In 1935 the U.S. Public Health Service canvassed 200,000 households asking
about polio. The survey found that 265 percent more white than
African-American children had contracted polio. This striking difference
could not be explained by greater poverty among African-Americans. In Hawaii
between 1938 and 1947, whites had almost three times more polio than
Japanese, about four times more polio than Chinese and nearly six times more
polio than Filipino residents. And there's another decidedly genetic factor
associated with polio: The 1935 survey found that 40 percent more males than
females got polio.
There are many ways your genes could have made you more susceptible to
polio. If the immune system were less active or responded less quickly when
the poliovirus entered the bloodstream, you might not as quickly have made
the number of poliovirus antibodies needed to stop neurons from being
infected. An even more intriguing genetic factor is the fact that a
poliovirus receptor (PVR) must exist on a neuron in order for poliovirus to
get inside that neuron and do damage.

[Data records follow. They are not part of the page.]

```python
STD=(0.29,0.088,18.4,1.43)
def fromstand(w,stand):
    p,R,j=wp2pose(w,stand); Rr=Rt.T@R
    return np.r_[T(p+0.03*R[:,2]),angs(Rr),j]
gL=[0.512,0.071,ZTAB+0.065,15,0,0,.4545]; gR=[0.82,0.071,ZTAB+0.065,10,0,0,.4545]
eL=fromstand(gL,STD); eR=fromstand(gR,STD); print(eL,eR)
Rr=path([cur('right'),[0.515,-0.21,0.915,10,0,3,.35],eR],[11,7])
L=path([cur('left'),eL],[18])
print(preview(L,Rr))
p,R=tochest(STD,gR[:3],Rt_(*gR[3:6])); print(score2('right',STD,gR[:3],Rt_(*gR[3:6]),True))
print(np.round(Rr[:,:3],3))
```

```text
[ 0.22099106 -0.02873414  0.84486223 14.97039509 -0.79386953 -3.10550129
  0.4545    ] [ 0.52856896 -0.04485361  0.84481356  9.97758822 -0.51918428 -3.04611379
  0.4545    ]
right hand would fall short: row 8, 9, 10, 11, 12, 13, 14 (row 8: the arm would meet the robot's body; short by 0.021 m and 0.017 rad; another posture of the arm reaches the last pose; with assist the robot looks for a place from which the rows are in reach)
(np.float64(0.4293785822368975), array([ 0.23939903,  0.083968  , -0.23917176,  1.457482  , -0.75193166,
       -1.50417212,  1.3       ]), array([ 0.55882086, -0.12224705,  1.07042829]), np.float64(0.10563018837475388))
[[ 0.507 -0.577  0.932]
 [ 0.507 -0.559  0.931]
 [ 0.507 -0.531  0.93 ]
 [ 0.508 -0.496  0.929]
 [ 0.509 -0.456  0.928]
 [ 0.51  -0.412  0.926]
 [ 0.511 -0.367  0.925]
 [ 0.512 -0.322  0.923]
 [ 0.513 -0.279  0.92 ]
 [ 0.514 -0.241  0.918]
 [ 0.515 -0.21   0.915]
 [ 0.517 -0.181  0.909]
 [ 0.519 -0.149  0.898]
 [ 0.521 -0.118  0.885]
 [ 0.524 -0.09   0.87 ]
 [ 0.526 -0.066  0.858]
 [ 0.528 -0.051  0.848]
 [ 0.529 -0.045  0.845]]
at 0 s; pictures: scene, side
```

It may be that the PVR gene, which is
on chromosome 19, is more active in white males and least active in
African-American females. Of course there are a host of non-genetic factors
that determine who will get polio: the strength of the poliovirus, how much
virus gets inside of you, as well as both physical and emotional stress.
And, as evidenced by your own experience and the fact that polio is still
epidemic in Africa, neither African-Americans nor Africans are immune from
polio. One of the promises of genetic engineering is the possibility of
turning off the PVR gene. Without poliovirus receptors there could be no
poliovirus infection of neurons and no need for a polio vaccine.